Hallowell Steam & Boom Company, Kennebec River, Hallowell, ca. 1890
Hubbard Free Library
Dani Sweet, Tylor Dubois, Ryan Sinclair, and Josh Berberich
Hallowell's logging industry on the Kenebec River includes the Steam and Boom Company, the tools that were used for logging, and the prices of tools. Logging was very important because citizens relied on wood to heat their homes, cook food, build houses, and build ships.
The Steam and Boom Company, incorporated on March 29, 1836 in Hallowell along the Kennebec River, was used for logging. The Steam and Boom Company was where all the logs got delivered and collected and also contained floating logs timbered from nearby forests. On each log was an identity mark, so the pickers and sorters could identify the logs that were supposed to be made into rafts to go to other mills. There were about 300-400 men who worked there. On a regular work day for them, they would wear pants and long sleeved shirts for the cold weather. The paper industry relied on the logging industry because they used trees to make paper.
Nowadays, logs aren’t shipped down the Kennebec River anymore, for trucks are used instead as transportation. The process of logging has changed throughout the years because there are newer and safer ways to cut down and transform trees into logs and logs into boards.
Hallowell Steam & Boom Company, Kenebec River, Hallowell, ca. 1890
Hubbard Free Library
The first lombard log hauler was located in Eustis, Maine in 1901. The lombard log hauler was used to carry logs in a train-like form. The lombard log hauler would carry forty thousand logs to one hundred thousand logs. It had a ski in the front for snow, two tracks in the back for movement which was powered buy the steam engine, and also about four to ten sleds to carry the logs.
One last thing is that it took four men to operate this machine: an engineer, firman, steersman, and conductor. Another tool was the Peavy stick. The Peavy stick was a tool that logging people used while they were on the logs. It had a hook on the end with a handle and was used to turn the logs and bring them down the river.
The trees from northern Maine that were normally shipped down the Kennebec River were mainly pines. When they got shipped down the Kennebec, they went to the Steam and Boom Company in Hallowell. The Steam and Boom Company collected all the logs and put them through a saw mill. The saw mill would make the logs in different shapes and sizes, so they could sell the logs to citizens who were in need of lumber. People used logs to make houses,build ships, create fires, heat their homes, and cook food.

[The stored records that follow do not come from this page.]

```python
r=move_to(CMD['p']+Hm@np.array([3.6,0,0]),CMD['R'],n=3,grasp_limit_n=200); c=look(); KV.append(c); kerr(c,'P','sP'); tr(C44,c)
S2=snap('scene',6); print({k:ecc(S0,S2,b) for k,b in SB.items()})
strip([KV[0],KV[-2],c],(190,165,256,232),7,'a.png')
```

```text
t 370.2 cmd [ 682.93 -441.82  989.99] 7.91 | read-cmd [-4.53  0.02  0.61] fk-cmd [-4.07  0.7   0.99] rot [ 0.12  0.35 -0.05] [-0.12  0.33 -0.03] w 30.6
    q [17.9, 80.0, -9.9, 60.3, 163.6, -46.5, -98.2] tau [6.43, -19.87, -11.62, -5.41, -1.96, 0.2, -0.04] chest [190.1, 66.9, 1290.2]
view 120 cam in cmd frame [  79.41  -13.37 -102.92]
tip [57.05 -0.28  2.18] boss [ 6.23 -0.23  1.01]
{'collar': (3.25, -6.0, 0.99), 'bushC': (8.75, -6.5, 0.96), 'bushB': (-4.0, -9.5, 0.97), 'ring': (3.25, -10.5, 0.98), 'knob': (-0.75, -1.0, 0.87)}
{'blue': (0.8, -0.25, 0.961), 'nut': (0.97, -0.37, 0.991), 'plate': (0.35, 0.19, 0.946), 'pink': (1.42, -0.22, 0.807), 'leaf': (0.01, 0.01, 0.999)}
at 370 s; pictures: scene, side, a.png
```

Pine log drive on Machias River, ca. 1950
Ambajejus Boom House Museum
It was in the early 1900s when they logged and worked very hard along the Kennebec River. The shoes that loggers wore had spikes on them to keep them balanced on the logs. Also, loggers used an axe called the double bit axe that was very dangerous because of its two axe blades on both sides. One double bit axe cost $15, but to make it, it would be cheaper at $5. Back then, they used to make some of their own tools, instead of buying them, just to save money.
A typical tool of that time period cost around $10. Another type of logger’s tool was called a peavy which had two spikes on the end and was used to lead logs and direct them to where they needed to go. Loggers depended on those tools to get the job done.
Logging tools were very expensive, so people chose to make their own tools out of wood and metal. Wood wasnʼt expensive at all, for it was natural and was in major production, but metal, on the other hand,was hard to find and was not in major production. Therefore, the metal was a lot more expensive than the wood.
An axe would be a lot harder to make than a hammer. A axe would take about two full weeks to make while a hammer would take at least four days to a week to make. The toolmaking was a long process because first a blacksmith had to bend and form an axe or a hammer head to put on the handle. Making the handle was time-consuming to slowly shave off the wood until forming a handle. A final step was to make the tool slip resistant, so it didnʼt slip when hammering or chopping wood.